I’d read those stories. I’d shared them on social media. I’d been horrified. But until that moment, I hadn’t truly felt the cold panic of not knowing if you’d ever be allowed to go home.
Hours passed—or maybe days. Time had no shape in that place. Occasionally, someone would open the door and slide in a plastic tray of rice and fish. No words. No eye contact.
I thought of my little house in Hội An, with the flowers and plants I’d cared for. My books. The life I’d made. All of it was out there somewhere, just beyond the walls I couldn’t see past.
And there, in the middle of my adopted country, I realized that sometimes being an immigrant means your humanity is only as solid as the paper your name is stamped on.
Remember This
This story is fictional for me. But for immigrants in the United States, this is not fiction at all. It happens every day—people woken up before dawn, taken away by armed officers, locked in detention centers without warning. If I were lucky in this scenario, maybe I’d simply be sent back to a safe country. But many people don’t have that option. For them, deportation can mean persecution, poverty, or death.
If this had happened to me, would you be upset?
Would you be scared? Would you be angry? Because it is happening—to families, to neighbors, to people who simply want the chance to belong somewhere.
And if you feel like there’s nothing you can do about what’s happening in the U.S. right now, you’re wrong. There is something you can do. You can speak up. You can vote. You can donate. You can share stories like this one so no one can say they didn’t know.
✊ What You Can Do—Right Now
Stop telling yourself “There’s nothing I can do.”
That is an excuse. And honestly? I’m tired of hearing it.
Every time you scroll past, look away, or say “Well, that’s politics,” you’re choosing your comfort over someone else’s survival. You are deciding that your momentary convenience is more important than their humanity.

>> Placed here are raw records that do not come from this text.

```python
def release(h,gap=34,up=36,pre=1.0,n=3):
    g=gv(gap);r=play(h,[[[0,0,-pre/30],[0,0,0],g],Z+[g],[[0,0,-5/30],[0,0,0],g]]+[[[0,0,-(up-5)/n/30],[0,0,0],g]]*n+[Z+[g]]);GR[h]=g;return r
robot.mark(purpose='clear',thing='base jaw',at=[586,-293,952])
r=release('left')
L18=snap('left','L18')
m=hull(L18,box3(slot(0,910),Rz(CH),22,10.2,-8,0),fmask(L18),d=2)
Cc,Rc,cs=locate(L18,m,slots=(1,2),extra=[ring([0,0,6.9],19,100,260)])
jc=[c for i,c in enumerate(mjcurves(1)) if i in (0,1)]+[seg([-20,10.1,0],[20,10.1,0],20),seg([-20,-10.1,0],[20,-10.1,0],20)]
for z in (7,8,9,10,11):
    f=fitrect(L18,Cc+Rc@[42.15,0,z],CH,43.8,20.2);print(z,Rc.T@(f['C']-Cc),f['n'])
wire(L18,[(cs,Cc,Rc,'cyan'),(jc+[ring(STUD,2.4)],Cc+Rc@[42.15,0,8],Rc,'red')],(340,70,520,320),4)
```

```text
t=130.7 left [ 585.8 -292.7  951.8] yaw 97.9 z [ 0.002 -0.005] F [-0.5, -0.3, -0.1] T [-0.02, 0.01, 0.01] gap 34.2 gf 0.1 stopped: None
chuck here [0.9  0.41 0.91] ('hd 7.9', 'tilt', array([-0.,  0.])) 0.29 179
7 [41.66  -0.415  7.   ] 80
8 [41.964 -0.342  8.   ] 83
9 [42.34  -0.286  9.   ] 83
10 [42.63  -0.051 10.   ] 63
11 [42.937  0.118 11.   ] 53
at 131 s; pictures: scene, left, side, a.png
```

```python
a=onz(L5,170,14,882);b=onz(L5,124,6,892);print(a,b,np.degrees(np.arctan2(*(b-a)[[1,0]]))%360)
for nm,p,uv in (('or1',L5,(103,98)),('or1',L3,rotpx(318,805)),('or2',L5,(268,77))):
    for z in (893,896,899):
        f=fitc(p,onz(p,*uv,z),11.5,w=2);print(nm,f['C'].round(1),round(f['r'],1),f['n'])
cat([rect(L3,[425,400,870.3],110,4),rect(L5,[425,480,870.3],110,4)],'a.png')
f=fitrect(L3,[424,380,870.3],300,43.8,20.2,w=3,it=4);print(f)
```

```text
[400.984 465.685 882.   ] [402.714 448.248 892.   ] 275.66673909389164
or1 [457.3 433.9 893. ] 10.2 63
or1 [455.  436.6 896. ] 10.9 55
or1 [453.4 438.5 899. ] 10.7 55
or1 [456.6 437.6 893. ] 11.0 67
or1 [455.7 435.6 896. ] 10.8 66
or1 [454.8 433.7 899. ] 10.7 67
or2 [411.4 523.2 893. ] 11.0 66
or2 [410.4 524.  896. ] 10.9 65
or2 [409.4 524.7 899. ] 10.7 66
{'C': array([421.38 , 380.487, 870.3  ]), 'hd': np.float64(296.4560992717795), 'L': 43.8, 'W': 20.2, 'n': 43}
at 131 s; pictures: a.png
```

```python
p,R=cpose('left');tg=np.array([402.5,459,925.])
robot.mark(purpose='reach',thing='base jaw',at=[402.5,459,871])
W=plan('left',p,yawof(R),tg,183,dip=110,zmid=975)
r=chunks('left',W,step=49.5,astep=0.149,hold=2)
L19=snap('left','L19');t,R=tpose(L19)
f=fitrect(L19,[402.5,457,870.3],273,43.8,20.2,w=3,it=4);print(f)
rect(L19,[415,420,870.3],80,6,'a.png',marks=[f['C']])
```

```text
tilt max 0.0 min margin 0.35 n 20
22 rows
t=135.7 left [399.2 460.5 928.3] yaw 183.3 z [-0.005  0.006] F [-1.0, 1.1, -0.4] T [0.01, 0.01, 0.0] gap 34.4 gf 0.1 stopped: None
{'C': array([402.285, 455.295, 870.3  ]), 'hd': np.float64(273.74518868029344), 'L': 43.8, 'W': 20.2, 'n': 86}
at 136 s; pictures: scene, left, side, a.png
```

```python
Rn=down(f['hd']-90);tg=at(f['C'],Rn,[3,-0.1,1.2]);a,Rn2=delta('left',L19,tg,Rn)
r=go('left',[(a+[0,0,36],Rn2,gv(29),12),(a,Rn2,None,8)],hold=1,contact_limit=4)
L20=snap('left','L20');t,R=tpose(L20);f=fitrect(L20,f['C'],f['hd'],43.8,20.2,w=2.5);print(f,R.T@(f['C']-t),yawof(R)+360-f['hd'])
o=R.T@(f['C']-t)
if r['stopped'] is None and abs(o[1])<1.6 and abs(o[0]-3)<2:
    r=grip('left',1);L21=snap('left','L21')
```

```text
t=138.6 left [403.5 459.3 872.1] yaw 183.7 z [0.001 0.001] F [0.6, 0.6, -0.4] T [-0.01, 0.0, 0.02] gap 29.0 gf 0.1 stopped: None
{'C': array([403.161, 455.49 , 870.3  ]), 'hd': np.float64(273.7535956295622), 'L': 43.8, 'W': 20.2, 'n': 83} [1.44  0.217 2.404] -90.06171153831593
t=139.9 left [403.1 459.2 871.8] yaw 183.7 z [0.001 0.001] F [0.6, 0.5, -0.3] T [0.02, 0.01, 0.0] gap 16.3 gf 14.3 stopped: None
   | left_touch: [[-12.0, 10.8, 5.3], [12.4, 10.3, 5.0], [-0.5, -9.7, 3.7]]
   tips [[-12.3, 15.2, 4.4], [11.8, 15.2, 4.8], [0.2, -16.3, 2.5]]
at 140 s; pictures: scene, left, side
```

If this story made you feel even a flicker of fear or outrage, good. Sit with it. And then get off your ass and act.
This isn’t about politics. It isn’t about the color of anyone’s skin. It’s about human rights. It’s about treating people with dignity and compassion. It’s about remembering that almost every single one of us comes from families who, at some point, were immigrants looking for safety, opportunity, or freedom.
And honestly? I’m ashamed of you if you read this and still do nothing. If you would stand up for me if this were happening to me, then you should stand up for them. If you would open your door for me, if you would call your congressperson for me, if you would put up a sign for me—do it for them.
Here are just a few ways you can stop being a bystander:
✅ Make it visible.
Print a sign and hang it in your window: “No Human Being Is Illegal” or “We Stand With Immigrants” Cover the door of your business, your church, or the community bulletin board.
Put a sign in your yard so everyone knows exactly where you stand.
✅ Create a safe space.
Offer a place for immigrants in your community to shelter if they need help.
Let people know you are someone they can call when they’re in danger.
✅ Use your damn voice.
Call your representatives and demand they protect immigrant rights.
Don’t know what to say? Here you go—no excuses: 5 Calls
✅ Raise hell.
Share these stories on your social media.
Talk about it at work, at school, at the dinner table.
Stop pretending this isn’t happening.
✅ Give your time or money.
Support organizations fighting back:
- RAICES – legal aid for immigrant families
- ACLU Immigrants’ Rights Project – defending rights in court
- National Immigration Law Center – advocacy and litigation
✅ Be braver than you’ve been.
You don’t have to show up to a protest. But you sure as hell can’t sit idly by while human beings are dragged out of their homes in the middle of the night by masked men with no warrants or justification other than the color of their skin.
If you’re waiting for a sign that it’s time to give a damn, this is it.
Stop telling yourself you can’t do anything. Start doing something. Right now.